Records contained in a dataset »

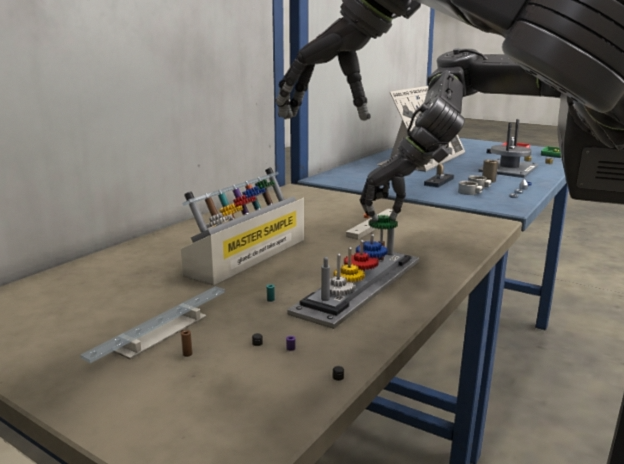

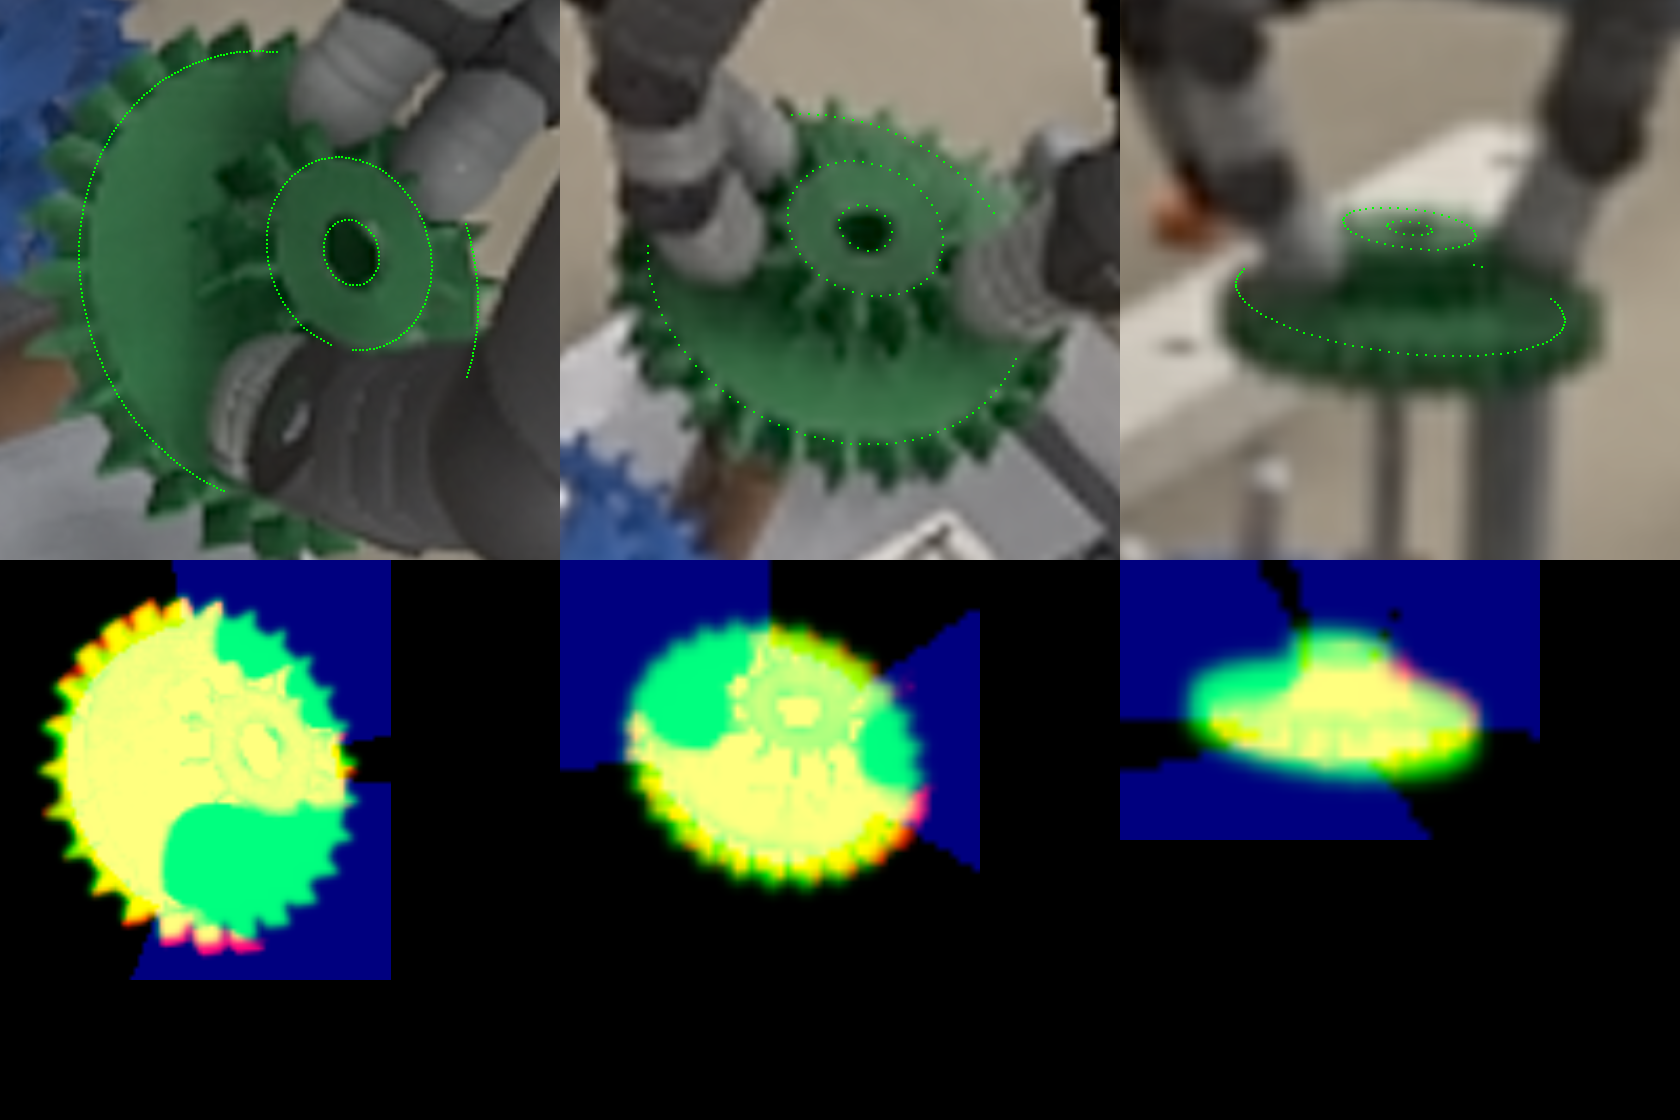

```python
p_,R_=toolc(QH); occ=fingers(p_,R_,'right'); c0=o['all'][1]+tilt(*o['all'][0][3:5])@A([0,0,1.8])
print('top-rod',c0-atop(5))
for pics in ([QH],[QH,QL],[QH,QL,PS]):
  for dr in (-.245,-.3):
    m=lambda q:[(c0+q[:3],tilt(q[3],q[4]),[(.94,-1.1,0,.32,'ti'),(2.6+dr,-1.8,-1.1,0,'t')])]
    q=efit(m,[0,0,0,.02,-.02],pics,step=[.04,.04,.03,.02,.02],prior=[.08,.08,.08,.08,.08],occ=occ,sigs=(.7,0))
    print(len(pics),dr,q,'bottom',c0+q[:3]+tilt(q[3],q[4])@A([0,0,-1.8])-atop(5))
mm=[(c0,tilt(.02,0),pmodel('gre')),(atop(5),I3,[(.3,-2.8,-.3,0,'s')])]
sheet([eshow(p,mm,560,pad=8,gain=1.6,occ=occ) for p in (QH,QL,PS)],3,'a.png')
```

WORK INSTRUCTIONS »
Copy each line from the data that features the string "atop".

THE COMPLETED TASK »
print('top-rod',c0-atop(5))
    print(len(pics),dr,q,'bottom',c0+q[:3]+tilt(q[3],q[4])@A([0,0,-1.8])-atop(5))
mm=[(c0,tilt(.02,0),pmodel('gre')),(atop(5),I3,[(.3,-2.8,-.3,0,'s')])]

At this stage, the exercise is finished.